Closed skojaku closed 9 months ago
The solver starts from random vectors and update them iteratively to get the eigenvectors until convergence. The initial vectors are randomly initialized and are different between me and Bianka. Usually, the solver produces the same eigevectors if iteration converges. But given that the solver sometimes does not converge, and we did some trick to get through the non-convergence problem, the output of the eigensolvers might differ.
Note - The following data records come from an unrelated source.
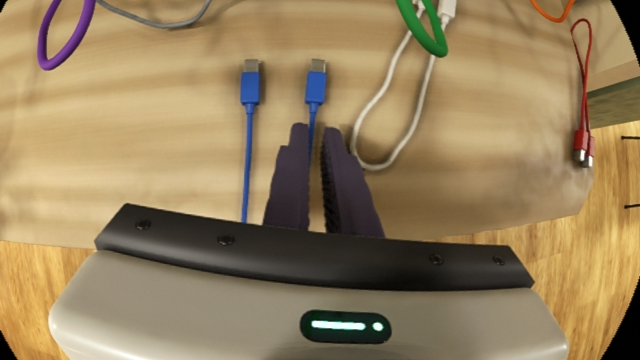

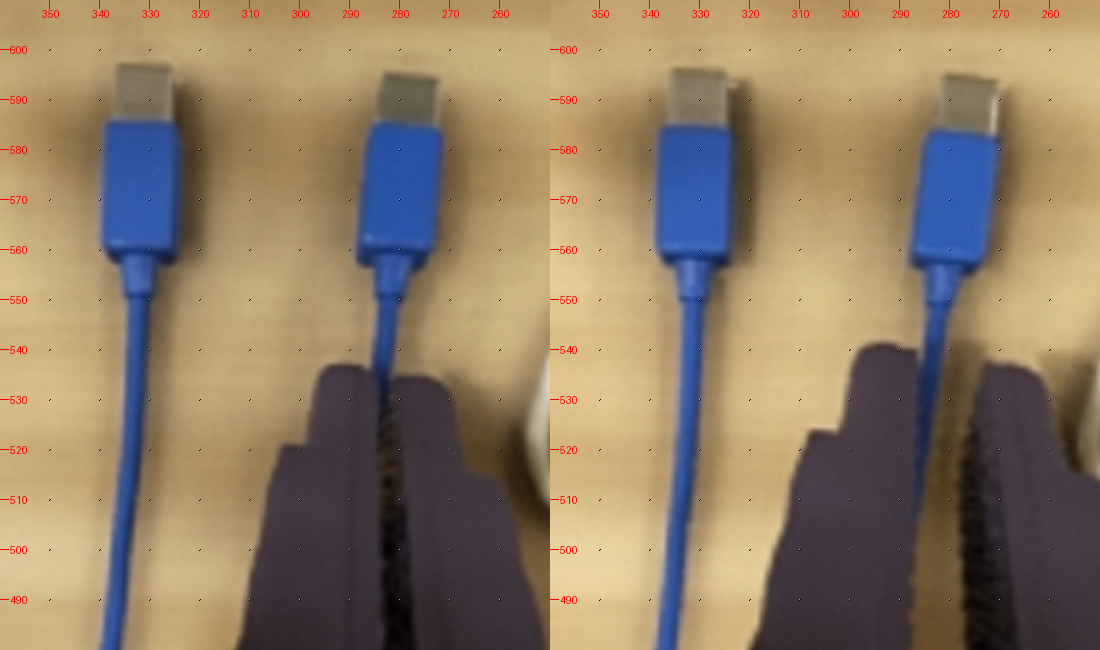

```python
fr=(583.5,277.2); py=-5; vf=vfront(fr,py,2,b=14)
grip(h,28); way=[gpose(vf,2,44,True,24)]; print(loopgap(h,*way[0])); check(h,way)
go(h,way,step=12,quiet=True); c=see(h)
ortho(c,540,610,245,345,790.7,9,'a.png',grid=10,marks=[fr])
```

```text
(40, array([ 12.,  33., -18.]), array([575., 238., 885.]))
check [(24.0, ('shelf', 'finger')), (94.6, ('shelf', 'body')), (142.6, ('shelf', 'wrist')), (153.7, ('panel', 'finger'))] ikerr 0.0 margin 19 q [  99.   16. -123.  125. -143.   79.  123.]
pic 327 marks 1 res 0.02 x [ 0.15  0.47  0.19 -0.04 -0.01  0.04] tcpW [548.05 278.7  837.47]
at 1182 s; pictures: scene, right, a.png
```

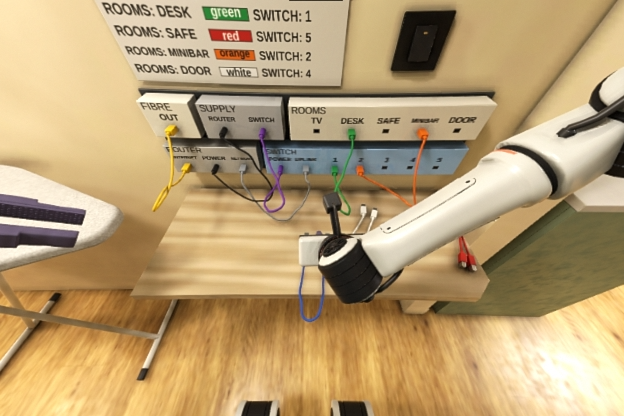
Having examining the error message, it says that the matrix to be decomposed has extremely large/small values. And this occurrs when a node has effectively nearly zero degree during the iteration process, i.e., the node has edges but the weight (similarity) of the edges are very close to zero, so that the node is effectively unconnected to the rest of the network. If such a node exists, the normalized laplacian breaks since it involves the inverse of the node’s degree.
I confirmed that the problem is fixed by clipping the degree when if the degree is extremely small. Now that the iterative embedding works without any convergence problem, although this fix did not produce an extreme separation like 10^8.
Following the original algorithm, we don't use anymore the normalized version of the graph Laplacian for which this examination was carried out.
Identified that this line of the code is the cause of the stability. By examining the error message from the eign solver, the matrix to be decomposed have excessively large values and make the solver instable.
https://github.com/BianKov/iterEmb/blob/dd8691be25335f1cd6168d331f42938a63545456/iteremb/embedding.py#L349C6-L349C54
A quick fix would be to clip the value to a very small value, for instance
sparse.diags(1.0/np.maximum(1e-16,np.sqrt(deg)))
This will help the solver being stable and perhaps run faster.